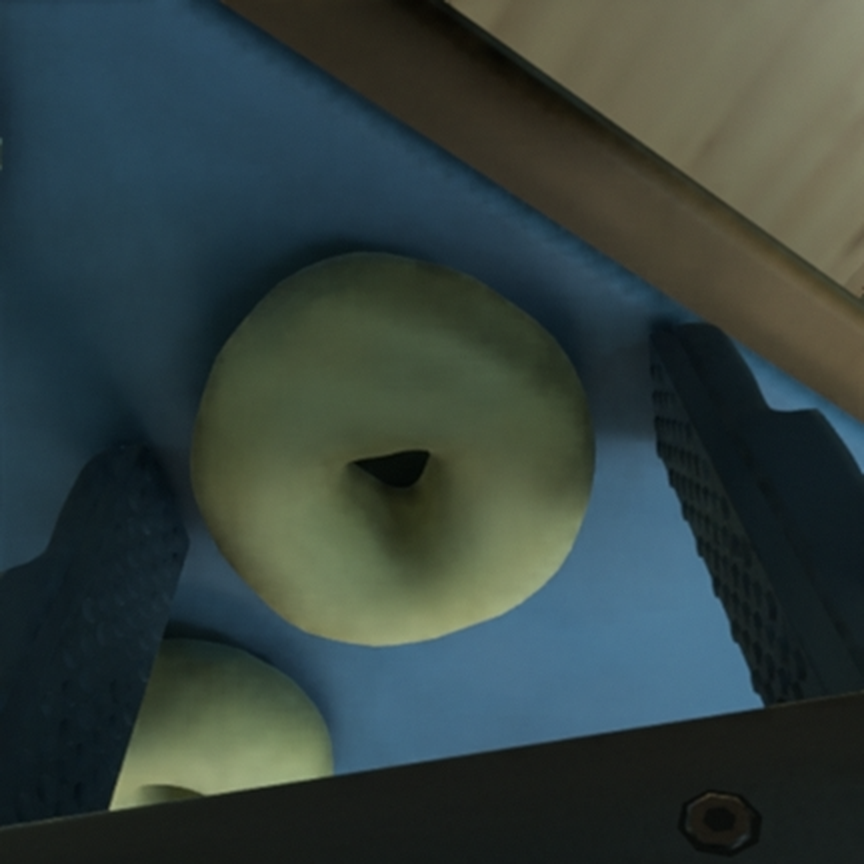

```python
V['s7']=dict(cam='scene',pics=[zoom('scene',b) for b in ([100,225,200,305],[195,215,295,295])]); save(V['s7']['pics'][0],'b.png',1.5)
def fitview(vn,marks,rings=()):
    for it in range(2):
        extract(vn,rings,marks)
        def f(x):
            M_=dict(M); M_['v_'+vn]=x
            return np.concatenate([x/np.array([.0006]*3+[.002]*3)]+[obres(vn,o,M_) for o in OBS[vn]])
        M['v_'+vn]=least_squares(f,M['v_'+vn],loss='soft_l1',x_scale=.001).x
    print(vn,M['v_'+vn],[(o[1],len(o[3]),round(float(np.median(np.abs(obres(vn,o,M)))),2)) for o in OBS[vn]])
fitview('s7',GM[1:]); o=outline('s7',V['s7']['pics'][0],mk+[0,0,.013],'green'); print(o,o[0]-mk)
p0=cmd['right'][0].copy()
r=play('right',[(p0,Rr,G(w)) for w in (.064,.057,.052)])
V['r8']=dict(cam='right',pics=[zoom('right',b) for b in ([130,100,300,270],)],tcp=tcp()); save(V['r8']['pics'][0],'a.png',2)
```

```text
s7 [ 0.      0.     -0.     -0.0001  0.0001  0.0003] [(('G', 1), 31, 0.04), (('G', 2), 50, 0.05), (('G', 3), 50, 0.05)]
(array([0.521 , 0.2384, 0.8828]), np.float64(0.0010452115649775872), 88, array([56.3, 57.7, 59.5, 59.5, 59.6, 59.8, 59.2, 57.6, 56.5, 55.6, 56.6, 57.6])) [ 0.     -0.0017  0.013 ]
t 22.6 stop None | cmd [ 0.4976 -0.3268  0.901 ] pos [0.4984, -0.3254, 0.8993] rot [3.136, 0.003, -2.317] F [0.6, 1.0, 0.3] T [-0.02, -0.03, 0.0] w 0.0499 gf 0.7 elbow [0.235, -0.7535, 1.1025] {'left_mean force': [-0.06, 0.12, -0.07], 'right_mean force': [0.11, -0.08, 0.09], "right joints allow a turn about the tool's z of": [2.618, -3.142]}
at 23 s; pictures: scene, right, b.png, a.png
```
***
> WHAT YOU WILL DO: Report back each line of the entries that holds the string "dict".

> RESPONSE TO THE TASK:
V['s7']=dict(cam='scene',pics=[zoom('scene',b) for b in ([100,225,200,305],[195,215,295,295])]); save(V['s7']['pics'][0],'b.png',1.5)
            M_=dict(M); M_['v_'+vn]=x
V['r8']=dict(cam='right',pics=[zoom('right',b) for b in ([130,100,300,270],)],tcp=tcp()); save(V['r8']['pics'][0],'a.png',2)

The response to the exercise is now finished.